Пациенты-неврастеники приносили долгожданный опыт успеха. Однако некоторых психиатров понятие «неврастения» смущало, и они подчеркивали, что мнимые «нервнобольные» на самом деле душевнобольные. В этом пункте резких возражений не поступало даже от неврологов. Крепелин, отвечавший за международный профессиональный вокабуляр, с 5-го издания своего учебника по психиатрии (1896) отказался от понятия «неврастения» как обозначения самостоятельного расстройства. Но и он не выступал открыто против концепта как такового (см. примеч. 20).

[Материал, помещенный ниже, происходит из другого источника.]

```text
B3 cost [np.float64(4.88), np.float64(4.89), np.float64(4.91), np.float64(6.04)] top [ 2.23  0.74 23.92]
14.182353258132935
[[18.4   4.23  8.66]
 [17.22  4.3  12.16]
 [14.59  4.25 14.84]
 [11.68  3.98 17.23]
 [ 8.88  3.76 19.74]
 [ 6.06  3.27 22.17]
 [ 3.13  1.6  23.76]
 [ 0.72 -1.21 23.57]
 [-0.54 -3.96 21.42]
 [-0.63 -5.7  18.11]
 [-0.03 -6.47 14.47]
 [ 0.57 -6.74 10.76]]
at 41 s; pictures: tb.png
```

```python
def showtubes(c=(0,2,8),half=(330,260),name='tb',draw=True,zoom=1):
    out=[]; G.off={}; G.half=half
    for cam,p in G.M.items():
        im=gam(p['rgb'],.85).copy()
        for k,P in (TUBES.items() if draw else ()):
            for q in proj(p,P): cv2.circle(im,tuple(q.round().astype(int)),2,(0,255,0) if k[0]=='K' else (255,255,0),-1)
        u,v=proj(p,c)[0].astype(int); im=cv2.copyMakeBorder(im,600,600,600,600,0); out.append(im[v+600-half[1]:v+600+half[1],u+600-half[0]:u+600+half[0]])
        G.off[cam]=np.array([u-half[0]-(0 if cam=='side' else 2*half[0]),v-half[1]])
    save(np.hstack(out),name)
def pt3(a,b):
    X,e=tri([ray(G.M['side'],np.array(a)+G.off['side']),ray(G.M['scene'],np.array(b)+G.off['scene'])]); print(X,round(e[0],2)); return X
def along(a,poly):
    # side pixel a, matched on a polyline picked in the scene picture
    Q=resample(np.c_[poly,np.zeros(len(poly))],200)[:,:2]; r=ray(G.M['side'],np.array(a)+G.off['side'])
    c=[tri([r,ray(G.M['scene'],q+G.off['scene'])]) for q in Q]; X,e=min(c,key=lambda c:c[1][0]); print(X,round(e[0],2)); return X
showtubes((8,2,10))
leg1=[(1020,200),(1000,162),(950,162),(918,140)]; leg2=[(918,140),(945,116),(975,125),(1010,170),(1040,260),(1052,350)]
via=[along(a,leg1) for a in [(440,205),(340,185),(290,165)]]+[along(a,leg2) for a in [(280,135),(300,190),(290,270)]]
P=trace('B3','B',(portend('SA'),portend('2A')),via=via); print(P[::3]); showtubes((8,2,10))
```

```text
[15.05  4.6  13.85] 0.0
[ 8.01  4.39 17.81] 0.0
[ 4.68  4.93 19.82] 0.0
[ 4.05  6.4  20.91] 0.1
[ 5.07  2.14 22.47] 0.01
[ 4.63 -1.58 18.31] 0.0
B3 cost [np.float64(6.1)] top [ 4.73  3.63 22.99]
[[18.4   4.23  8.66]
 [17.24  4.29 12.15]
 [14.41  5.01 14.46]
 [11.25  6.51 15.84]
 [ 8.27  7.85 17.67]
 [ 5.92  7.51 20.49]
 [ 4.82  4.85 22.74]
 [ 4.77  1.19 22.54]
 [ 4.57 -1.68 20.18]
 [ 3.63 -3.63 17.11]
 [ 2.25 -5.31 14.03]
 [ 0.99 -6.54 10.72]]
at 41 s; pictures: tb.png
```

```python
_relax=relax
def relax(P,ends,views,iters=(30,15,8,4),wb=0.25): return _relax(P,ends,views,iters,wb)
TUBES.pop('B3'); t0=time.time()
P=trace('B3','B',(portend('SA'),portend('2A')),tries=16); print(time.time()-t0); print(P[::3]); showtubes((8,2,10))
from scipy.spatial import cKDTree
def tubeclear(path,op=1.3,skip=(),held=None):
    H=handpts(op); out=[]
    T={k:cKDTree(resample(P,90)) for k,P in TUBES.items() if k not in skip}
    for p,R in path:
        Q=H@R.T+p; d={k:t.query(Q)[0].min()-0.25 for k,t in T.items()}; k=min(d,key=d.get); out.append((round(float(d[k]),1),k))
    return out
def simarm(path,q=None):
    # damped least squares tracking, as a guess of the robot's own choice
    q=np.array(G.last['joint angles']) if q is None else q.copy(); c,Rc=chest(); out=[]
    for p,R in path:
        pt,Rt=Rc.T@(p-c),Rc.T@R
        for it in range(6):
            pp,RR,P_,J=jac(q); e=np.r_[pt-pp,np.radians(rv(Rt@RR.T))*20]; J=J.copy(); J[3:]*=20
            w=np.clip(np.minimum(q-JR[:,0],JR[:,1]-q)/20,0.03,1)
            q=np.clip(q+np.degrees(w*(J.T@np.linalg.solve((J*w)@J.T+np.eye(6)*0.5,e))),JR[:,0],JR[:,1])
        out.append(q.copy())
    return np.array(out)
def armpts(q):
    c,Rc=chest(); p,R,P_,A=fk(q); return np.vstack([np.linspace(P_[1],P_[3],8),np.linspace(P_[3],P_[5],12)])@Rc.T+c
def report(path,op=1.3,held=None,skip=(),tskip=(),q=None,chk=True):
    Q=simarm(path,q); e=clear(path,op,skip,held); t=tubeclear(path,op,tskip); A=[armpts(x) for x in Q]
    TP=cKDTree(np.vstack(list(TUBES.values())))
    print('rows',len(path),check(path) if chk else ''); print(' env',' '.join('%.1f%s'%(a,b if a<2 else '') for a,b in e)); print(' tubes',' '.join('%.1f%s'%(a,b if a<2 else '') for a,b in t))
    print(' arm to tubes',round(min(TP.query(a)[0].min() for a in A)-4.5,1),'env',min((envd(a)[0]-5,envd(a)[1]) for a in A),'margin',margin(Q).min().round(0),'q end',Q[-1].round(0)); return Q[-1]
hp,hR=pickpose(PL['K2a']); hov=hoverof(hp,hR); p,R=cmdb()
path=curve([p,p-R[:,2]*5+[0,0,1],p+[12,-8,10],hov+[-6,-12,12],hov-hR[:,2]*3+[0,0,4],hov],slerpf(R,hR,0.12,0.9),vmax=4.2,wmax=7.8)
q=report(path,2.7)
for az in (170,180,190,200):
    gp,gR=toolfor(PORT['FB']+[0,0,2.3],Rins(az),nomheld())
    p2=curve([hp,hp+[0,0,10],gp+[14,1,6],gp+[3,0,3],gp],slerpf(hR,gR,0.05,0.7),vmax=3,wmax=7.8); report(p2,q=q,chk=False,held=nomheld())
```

Книги о нервозности и неврастении, написанные неврологами, часто начинаются с анатомии нервной системы. Воспринимая эти главы буквально, можно легко поверить в неврологический фундамент теории неврастении. Эдвард Шортер, описывая историю изучения нервов, датирует 1870 годом закат рефлекторной парадигмы и восхождение парадигмы центральной нервной системы. В этой смене парадигм он видит научные истоки последовавшего развития невропатологии (см. примеч. 21). Однако представление о линейной смене парадигм существенно переоценивает упорядоченность вещей и управляемость науки. При желании можно расставить акценты с точностью до наоборот: представление о всеохватной нервной системе возникло в XVIII столетии, в следующем веке новым было открытие вегетативной нервной системы, а затем и нервных клеток – «нейронов». Но ни то, ни другое не задавало доминирующей парадигмы.